The Strategic U-Turn: How IR Teams Can Ensure Success

10 December 2018  |  Admin
The Strategic U-Turn: How IR Teams Can Ensure Success

The ancient Greek philosopher Heraclitus said “The only thing that is constant in life is change”. JM Keynes once observed “When the facts change, I change my mind.” Both men could have been speaking for the modern CEO: the relentless advance of technology, of regulation, of competition and of customer behavior means that any corporate that is unable to change is likely to fail.

And the most dramatic – yet surprisingly common – form of corporate change is the strategy U-turn.

U-Turns have long been a feature of corporate life, as companies re-invent their strategies, their leadership, sometimes their entire business model to cope with challenges, opportunities, and changing circumstances.

Nokia began life as a forestry company, before becoming a major mobile phone maker. Amazon began life as a bookseller. And IBM used to make computers. It has no manufacturing today.

Often, this urge to change direction is driven by shareholders, perhaps through dissatisfaction with performance. Sometimes it is driven by management (often with a highly-paid consultant at their shoulder) and their vision of an alternative future. Sometimes, corporate U-turns are forced upon companies: Royal Bank of Scotland has gone from being the world’s biggest international bank by assets to being a much smaller UK-focused lender, following its collapse and bail-out in the financial crisis.

Indeed, so normalized has the U-turn become that very few companies do not have some sort of “transformation programme” underway at any given time: change is business as usual in the corporate world.

Recent days have seen several more high-profile U-turns demonstrating that the corporate U-turn is alive and well.

Shell announced last week that it would not only be setting firm three- or five-year targets for cutting carbon emissions, but would also extend these targets to include emissions by users of Shell’s fuels. To demonstrate the seriousness of the promise, Shell has linked them to the pay of its CEO Ben van Beurden. 

Back in May, van Beurden said having a long-term “ambition” to cut carbon emissions made more sense than setting firm targets. Now, six months later, he has performed a U-turn and set targets.

We have written here before about Unilever’s spectacular U-turn over a “simplification” strategy change. Now CEO Paul Polden has been made to carry the can for the failed U-turn: he announced he will step down in January.

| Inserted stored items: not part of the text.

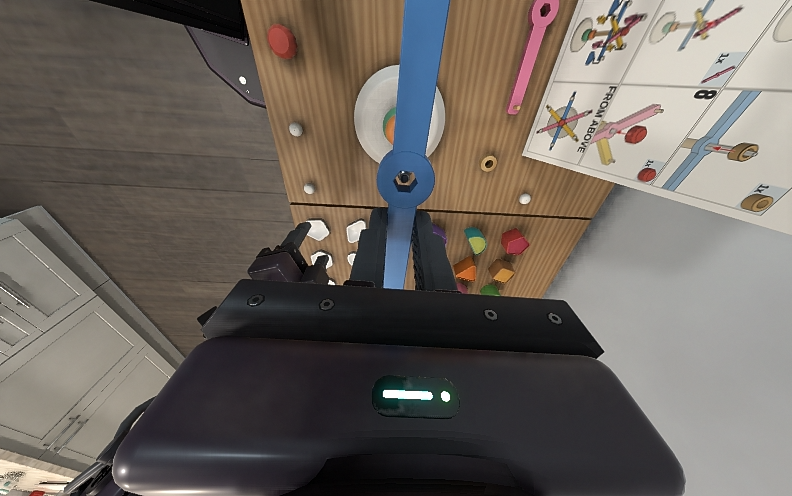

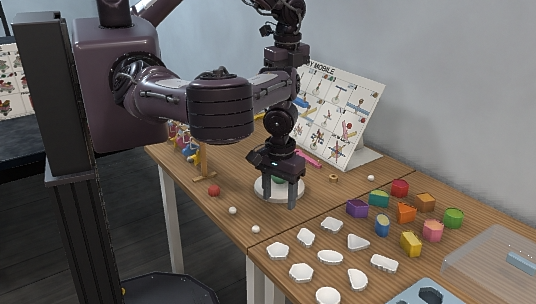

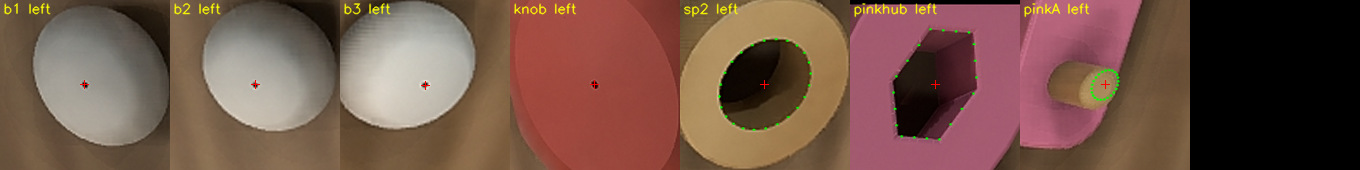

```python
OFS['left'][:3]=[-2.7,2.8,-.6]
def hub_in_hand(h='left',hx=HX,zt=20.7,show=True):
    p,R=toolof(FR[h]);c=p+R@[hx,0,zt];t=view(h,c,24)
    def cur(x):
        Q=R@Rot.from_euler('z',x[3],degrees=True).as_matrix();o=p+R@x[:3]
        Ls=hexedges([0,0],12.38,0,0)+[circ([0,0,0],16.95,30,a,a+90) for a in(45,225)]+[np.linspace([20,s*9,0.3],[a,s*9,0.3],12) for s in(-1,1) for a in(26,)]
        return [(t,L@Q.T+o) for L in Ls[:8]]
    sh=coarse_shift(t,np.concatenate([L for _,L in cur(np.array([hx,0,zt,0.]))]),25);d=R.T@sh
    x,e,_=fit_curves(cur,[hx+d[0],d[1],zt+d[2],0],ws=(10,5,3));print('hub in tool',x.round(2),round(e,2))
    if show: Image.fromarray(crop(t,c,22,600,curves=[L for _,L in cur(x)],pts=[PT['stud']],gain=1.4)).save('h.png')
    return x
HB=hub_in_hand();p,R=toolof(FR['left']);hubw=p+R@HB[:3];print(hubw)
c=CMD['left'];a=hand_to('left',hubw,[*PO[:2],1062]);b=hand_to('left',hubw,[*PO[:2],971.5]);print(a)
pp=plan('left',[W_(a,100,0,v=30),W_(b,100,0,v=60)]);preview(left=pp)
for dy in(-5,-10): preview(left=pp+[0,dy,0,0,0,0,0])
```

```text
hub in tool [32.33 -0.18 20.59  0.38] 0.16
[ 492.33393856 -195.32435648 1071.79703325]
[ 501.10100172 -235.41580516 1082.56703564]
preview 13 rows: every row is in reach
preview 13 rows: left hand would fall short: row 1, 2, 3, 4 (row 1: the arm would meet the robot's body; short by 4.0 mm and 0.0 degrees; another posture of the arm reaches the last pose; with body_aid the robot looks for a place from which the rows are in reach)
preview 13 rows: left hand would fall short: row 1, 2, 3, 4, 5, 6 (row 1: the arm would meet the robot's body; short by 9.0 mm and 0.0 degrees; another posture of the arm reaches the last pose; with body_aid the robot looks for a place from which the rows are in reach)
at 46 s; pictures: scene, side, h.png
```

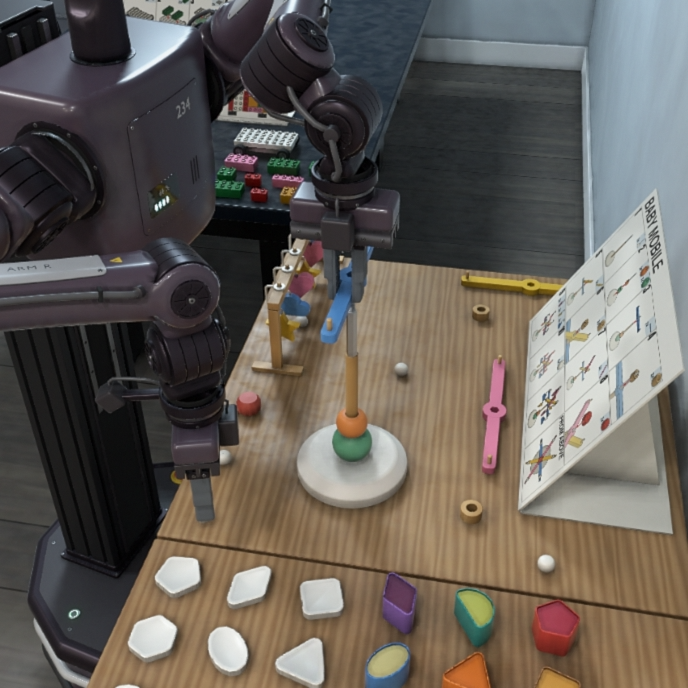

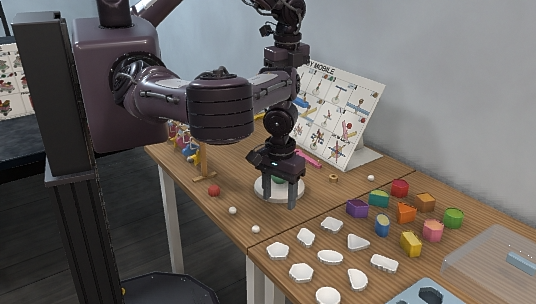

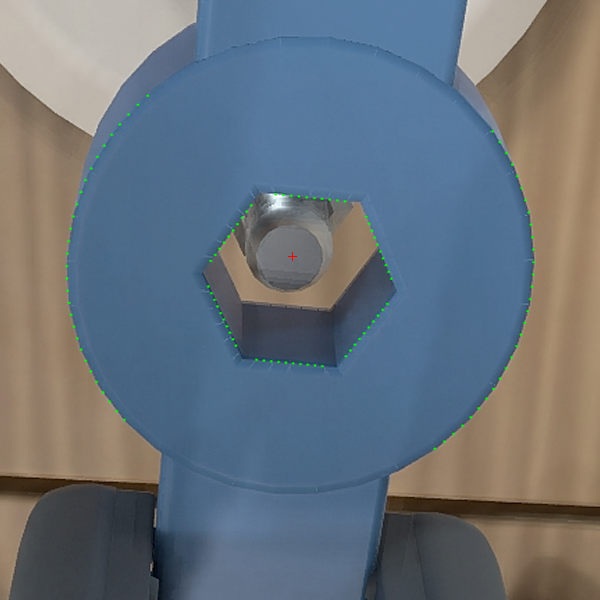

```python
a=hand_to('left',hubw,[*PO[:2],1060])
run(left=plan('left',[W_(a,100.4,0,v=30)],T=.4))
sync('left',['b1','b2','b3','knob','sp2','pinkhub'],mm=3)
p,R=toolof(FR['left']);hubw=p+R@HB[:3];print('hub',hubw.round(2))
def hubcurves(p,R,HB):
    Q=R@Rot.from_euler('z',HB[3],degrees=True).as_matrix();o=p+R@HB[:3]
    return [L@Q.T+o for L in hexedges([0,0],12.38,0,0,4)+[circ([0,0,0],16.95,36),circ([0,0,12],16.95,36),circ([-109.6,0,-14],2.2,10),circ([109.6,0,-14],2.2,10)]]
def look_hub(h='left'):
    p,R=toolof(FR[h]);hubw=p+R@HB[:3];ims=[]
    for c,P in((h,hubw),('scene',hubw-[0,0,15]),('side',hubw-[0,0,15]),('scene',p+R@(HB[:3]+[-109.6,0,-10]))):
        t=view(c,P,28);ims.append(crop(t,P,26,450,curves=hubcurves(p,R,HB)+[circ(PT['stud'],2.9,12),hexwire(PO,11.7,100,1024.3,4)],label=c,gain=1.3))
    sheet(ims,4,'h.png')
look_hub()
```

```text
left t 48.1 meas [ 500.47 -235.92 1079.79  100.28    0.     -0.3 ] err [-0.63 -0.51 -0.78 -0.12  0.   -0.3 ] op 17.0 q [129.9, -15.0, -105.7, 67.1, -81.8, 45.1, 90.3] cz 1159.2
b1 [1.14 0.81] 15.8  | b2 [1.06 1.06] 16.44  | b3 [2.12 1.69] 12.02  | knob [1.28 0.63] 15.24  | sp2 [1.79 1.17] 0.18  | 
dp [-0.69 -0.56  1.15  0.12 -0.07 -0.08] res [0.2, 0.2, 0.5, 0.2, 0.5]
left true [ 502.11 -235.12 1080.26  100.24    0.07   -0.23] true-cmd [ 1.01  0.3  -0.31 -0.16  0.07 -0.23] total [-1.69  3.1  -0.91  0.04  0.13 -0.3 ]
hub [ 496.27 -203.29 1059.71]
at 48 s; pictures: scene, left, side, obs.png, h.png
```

And herein lies the key to the strategy U-turn: they can come from many directions, and have many causes, but they are intrinsically linked to the senior management that designs and executes them. U-turns can be a sign of weakness (as with Royal Bank of Scotland); or they can be a sign of strength (as with IBM). Some come from within (Unilever) and others from without (Shell). But the key to a successful U-turn is for management to convince stakeholders of the logic of the move – in the same way that they themselves were convinced – and to paint a compelling picture of the post U-turn universe.

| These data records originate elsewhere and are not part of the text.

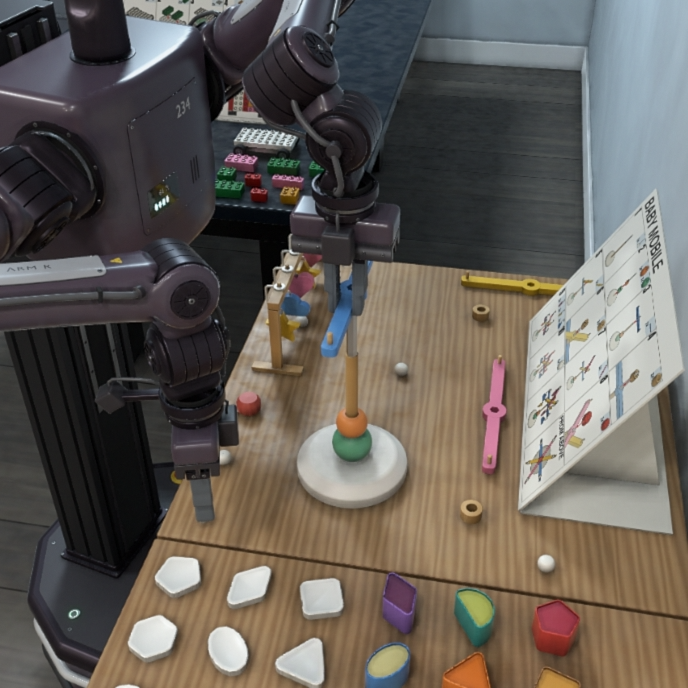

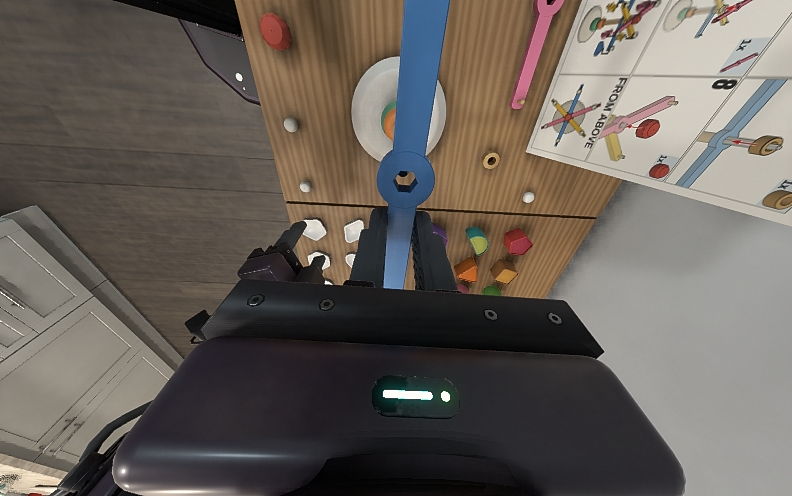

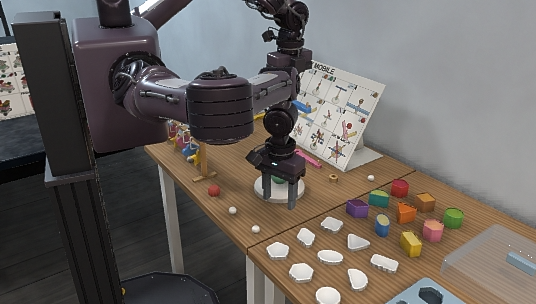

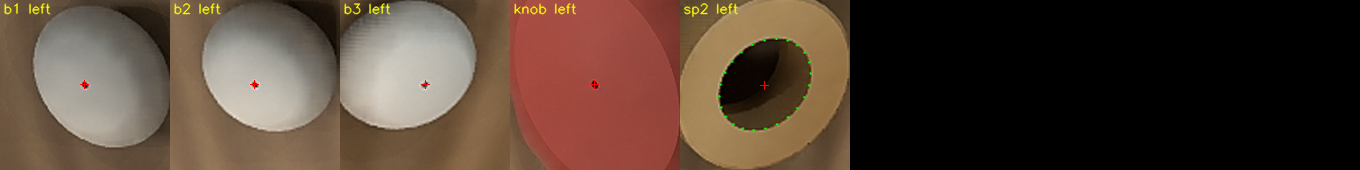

In any U-turn, investors are arguably the most important audience to convince. It was investor doubt that stopped Unilever in its tracks; and it was investor support that allowed RBS to “shrink to greatness”. Investors have skin in the game, and need to be led through the logic of any strategic change with care. In the case of a U-turn, they will need to be convinced that the logic of putting their cash into a business idea has not disappeared because the business idea has changed.

Furthermore, their support for the U-turn is crucial to making it happen. The more radical the U-turn, the more likely it is for shareholder support to be explicitly needed at an Extraordinary General Meeting (EGM). And, as with any meeting, the most successful EGMs are the ones where the doubts, questions and skepticism have already been surfaced and dealt with.

Which is where a top class IR team can make the difference between success and failure. As the conduit between the Boardroom and the shareholders, IR will be able to accurately take the pulse of investors, sound them out on prospective change, and feed back the response to management. They can identify the supporters and the naysayers in the analyst and investor community, and target management intervention accordingly.

The best IR teams can also act as a sounding board for management, predicting the response of investors to new ideas – before they have left the drawing board and incurred cost.

If change is the only constant, and strategic flexibility is central to long term corporate success, the role of the strategic IR team becomes crucial. Without them, the response of investors may come as a shock, and – worst of all – that shock may play out in public.

Minimising shocks is what great IR can achieve. And when it comes to corporate strategy, delivering a shareholder shock is the equivalent of performing a U-turn in an oil slick on the road: likely to lead to disaster without a large slice of luck. Best practice IR can ensure that the corporate tyres can cope with the slippery road.